Still, when i add this test case (but use pathGroups to force it to be marked as internal, it does fail, so there's something here.

Thanks for this insight. In fact, the codebase doesn’t use a rule or pattern to disambiguate internal/external packages. It’s just a convention, all aliases are listed in tsconfig.json’s compilerOptions.paths.

ljharb commented 3 years ago

@lensbart then you'd need the typescript resolver to kick those in; your config only has a babel and webpack one.

lensbart commented 3 years ago

@lensbart then you'd need the typescript resolver to kick those in; your config only has a babel and webpack one.

Whoops, sorry again for the confusion that I’m causing on this Friday evening. In order to avoid repetition, I define my paths once in tsconfig.json, and import tsconfig.json in my .babelrc.js and use the paths defined in the former.

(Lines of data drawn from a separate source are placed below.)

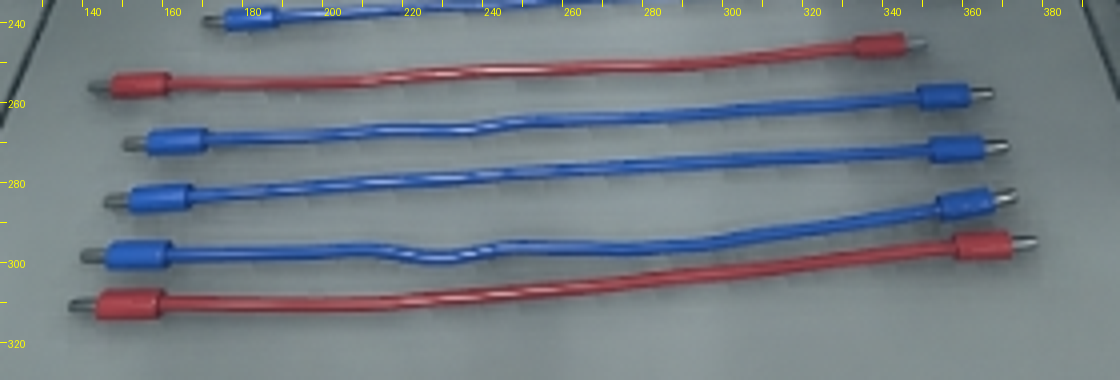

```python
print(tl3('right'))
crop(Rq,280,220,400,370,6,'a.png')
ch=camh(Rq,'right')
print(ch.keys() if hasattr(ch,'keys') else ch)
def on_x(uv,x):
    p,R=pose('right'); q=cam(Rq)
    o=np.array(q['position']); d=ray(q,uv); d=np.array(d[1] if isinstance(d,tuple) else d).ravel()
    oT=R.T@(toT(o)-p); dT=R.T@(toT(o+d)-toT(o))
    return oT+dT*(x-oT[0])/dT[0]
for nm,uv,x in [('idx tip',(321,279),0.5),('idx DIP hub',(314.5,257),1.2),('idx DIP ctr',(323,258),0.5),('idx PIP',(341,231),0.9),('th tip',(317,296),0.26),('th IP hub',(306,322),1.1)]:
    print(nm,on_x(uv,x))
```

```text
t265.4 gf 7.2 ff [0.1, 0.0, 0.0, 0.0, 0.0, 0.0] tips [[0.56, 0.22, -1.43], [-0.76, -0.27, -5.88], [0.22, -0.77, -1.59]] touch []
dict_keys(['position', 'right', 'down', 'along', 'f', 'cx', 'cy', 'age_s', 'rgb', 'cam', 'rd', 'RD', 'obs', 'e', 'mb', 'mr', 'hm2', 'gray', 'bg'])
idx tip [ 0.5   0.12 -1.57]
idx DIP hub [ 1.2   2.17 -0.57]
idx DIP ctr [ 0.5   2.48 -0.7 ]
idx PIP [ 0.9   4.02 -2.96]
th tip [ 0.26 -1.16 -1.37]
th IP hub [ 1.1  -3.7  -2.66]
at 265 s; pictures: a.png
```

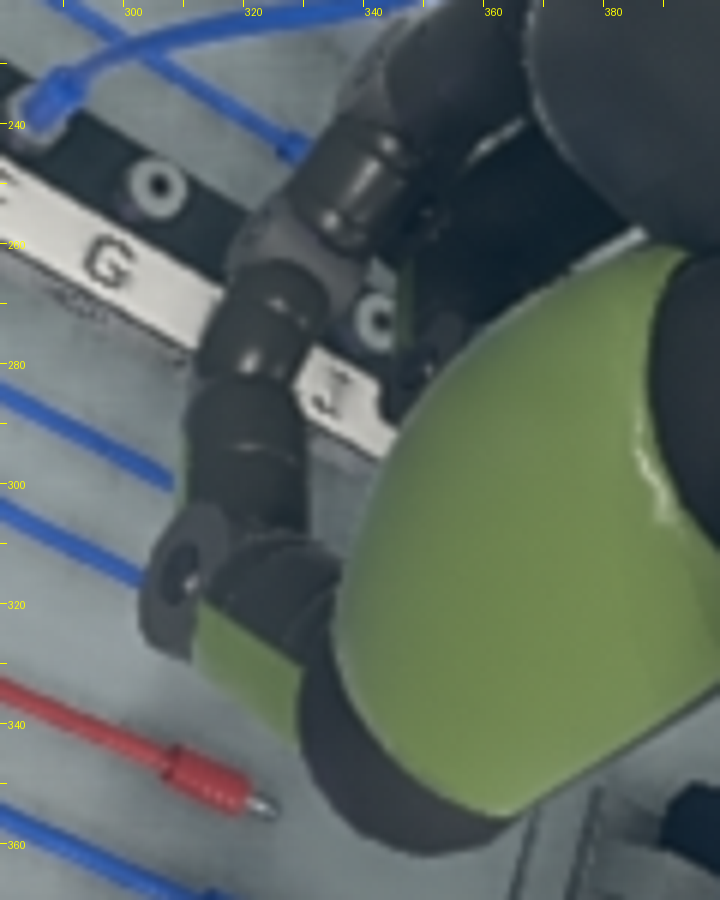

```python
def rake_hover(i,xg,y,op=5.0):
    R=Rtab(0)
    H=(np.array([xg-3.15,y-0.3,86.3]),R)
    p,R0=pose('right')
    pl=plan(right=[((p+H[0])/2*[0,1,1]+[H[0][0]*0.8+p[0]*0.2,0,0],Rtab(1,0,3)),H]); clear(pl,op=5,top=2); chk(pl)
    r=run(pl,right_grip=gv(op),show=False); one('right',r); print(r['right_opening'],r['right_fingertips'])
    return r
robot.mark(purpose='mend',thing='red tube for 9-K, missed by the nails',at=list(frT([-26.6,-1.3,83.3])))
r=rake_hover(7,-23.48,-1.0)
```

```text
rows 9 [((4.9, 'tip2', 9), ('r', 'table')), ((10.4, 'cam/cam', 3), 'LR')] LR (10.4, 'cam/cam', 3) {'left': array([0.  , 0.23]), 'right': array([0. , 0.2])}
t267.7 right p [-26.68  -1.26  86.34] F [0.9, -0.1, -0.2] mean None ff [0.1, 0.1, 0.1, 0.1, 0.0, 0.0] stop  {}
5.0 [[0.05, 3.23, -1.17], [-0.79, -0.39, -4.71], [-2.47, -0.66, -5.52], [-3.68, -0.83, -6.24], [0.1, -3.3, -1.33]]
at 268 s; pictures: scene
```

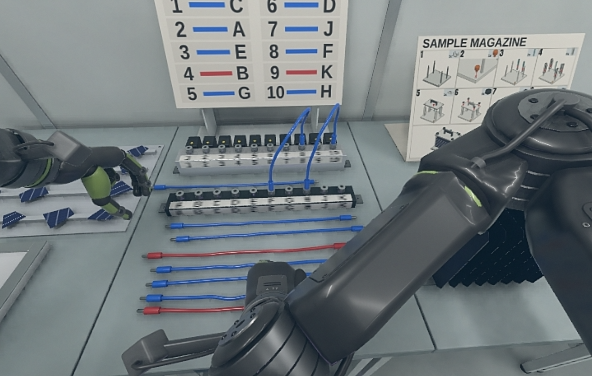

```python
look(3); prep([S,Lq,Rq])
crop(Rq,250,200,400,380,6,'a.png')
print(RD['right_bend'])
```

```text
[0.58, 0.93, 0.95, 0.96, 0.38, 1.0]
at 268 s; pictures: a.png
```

ljharb commented 3 years ago

ahh ok, that does clear that up :-)

are you saying that in v2.22, your tsconfig paths were recognized as "internal", but in v2.23, they're recognized as "external"?

lensbart commented 3 years ago

are you saying that in v2.22, your tsconfig paths were recognized as "internal", but in v2.23, they're recognized as "external"?

Yep!

Not sure if I should be proud or embarrassed of this pattern, but my babel config looks as follows (abridged):

// .babelrc.js
const { readFileSync } = require('fs')
const { resolve } = require('path')

const { parse } = require('json5')
const { filter, map } = require('ramda')

// Get module alias names from TypeScript configuration file
const alias = filter(
  (value) => !value.endsWith('/*'),
    map(
      (value) => `./${value[0]}`,
      parse(readFileSync(resolve('./tsconfig.json'))).compilerOptions.paths
    )
  )

module.exports = (api) => ({
  plugins: [
    ['module-resolver', { alias, extensions: ['.ts', '.tsx'] }],
  ]
})
ljharb commented 3 years ago

alrighty, while i'd still suggest another convention, this does seem to be an unintentional change.

JanJakes commented 3 years ago

Seeing probably the same issue in the following form:

@our-company/internal-package import should occur before import of apollo-server-express import/order

With the following piece of config:

pathGroups: [
  {
    pattern: '@our-company/**',
    group: 'external',
    position: 'after',
  },
  ...,
],
jakubmazanec commented 3 years ago

We have similar problem: in version 2.23.4 (compared to previous version we used 2.22.1), imports that are TypeScript path aliases are sorted differently.

Rule config:

'import/order': [
  'warn',
  {
    groups: [['builtin', 'external']],
    'newlines-between': 'always',
    alphabetize: { order: 'asc', caseInsensitive: true },
  },
]

Example file:

import { IncomingHttpHeaders, IncomingMessage, ServerResponse } from 'http';

import { isLocalhost } from '@core/utils'; // in tsconfig, there is compilerOptions.paths configured

Previously there were no warnings, now there are two:

There should be no empty line within import group
`@core/utils` import should occur before import of `http`
ljharb commented 3 years ago

Is this still an issue in v2.24.0?

JanJakes commented 3 years ago

It seems to work for us 👍 🎉

JanJakes commented 3 years ago

@ljharb Sorry, it was a false joy. I forgot to remove the resolutions field locally so the update in my test had no effect. I only discovered it now when a pull request from Renovate bot failed. So unfortunately, this is still an issue and thus should be reopened, I guess.